Valerie Medina, University of Kansas, Lawrence, United States
Jeffrey Burns, University of Kansas Medical Center, Kansas City, United States
James Vacek, University of Kansas Medical Center, Kansas City, United States
Jonathan Mahnken, University of Kansas Medical Center, Kansas City, United States
Jonathan Clutton, University of Kansas Medical Center, Kansas City, United States
Jordan Baker, University of Kansas Medical Center, Kansas City, United States
Amber Watts, University of Kansas, Lawrence, United States



Objective:

Physical activity is a widely recognized modifiable health behavior with potential to mitigate cognitive decline in older adults. LEAP! Rx (Lifestyle Empowerment for Alzheimer’s Prevention) is a 52-week healthy lifestyle program that successfully increased cardiorespiratory fitness in a randomized controlled trial in older adults.
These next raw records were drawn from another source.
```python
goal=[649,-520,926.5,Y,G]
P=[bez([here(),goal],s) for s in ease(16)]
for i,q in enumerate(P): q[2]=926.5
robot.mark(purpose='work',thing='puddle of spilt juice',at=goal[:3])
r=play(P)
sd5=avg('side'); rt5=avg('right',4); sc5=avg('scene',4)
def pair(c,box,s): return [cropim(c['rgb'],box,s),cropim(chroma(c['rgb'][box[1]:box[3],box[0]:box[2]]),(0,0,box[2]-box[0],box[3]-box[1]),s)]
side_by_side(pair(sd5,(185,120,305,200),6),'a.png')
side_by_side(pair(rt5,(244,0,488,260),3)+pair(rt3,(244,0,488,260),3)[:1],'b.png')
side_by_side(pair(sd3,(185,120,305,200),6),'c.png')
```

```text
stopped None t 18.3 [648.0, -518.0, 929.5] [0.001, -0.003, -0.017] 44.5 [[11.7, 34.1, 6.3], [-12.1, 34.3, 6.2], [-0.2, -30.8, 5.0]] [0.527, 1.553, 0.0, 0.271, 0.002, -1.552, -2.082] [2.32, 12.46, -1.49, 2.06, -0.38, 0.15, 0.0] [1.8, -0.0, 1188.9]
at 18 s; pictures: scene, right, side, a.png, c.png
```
The present study aimed to evaluate whether the intervention led to improved cognition in several domains compared to control group participants 12 and 52 weeks after the start of the intervention.

Participants and Methods:

We randomized 219 older adults (Mean age (SD) = 72.00 (4.83)) to the LEAP! Rx program (n=110) or a control group (n=109). We also compared two different recruitment methods, self-referral (typical method) vs. physician referral (novel method). We evaluated cognitive function using the National Institutes of Health (NIH) Toolbox Cognitive Battery. We summarized the findings in the cognitive domains of processing speed and verbal memory. We conducted a repeated measures analysis of covariance (ANCOVA) across three timepoints: baseline, week 12, and week 52 to compare cognitive changes between the intervention and control groups while accounting for age, gender, and education.

Results:

For processing speed, the ANCOVA revealed a significant three-way interaction among treatment group (intervention vs. control), referral method (self vs. physician referral) and measurement time (baseline, week 12, week 52), F(4, 195) =  3.57, p<0.05. Bonferroni pairwise post-hoc comparisons showed no significant differences in processing speed at different timepoints, likely due to limited statistical power. Visual inspection suggests greater cognitive benefits of the intervention in the physician referred group compared to the self-referred group. For processing speed and verbal learning, older age significantly predicted poorer performance F(1, 218) = 11.86, p<0.05; F(1, 218) = 13.52, p<0.05. Males performed better at baseline and females performed better by week 52 on average for processing speed, F(5, 213) = 5.12, p<0.05. For verbal learning, women improved more than men F(1, 217) = 25.50, p<0.05.

Conclusions:

Findings suggest that effectiveness of the intervention may depend on how participants were recruited to the study. Our physician-referred participant group was significantly more racially and ethnically diverse, and their participation was significantly more likely to be interrupted by the pandemic. While limited statistical power affects clear timepoint differences in processing speed, non-significant trending patterns suggest intervention benefits, especially for physician referred participants. These results have important implications for inclusive recruitment strategies in prevention trials and the potential of tailored exercise interventions to improve or maintain cognitive function in older adults.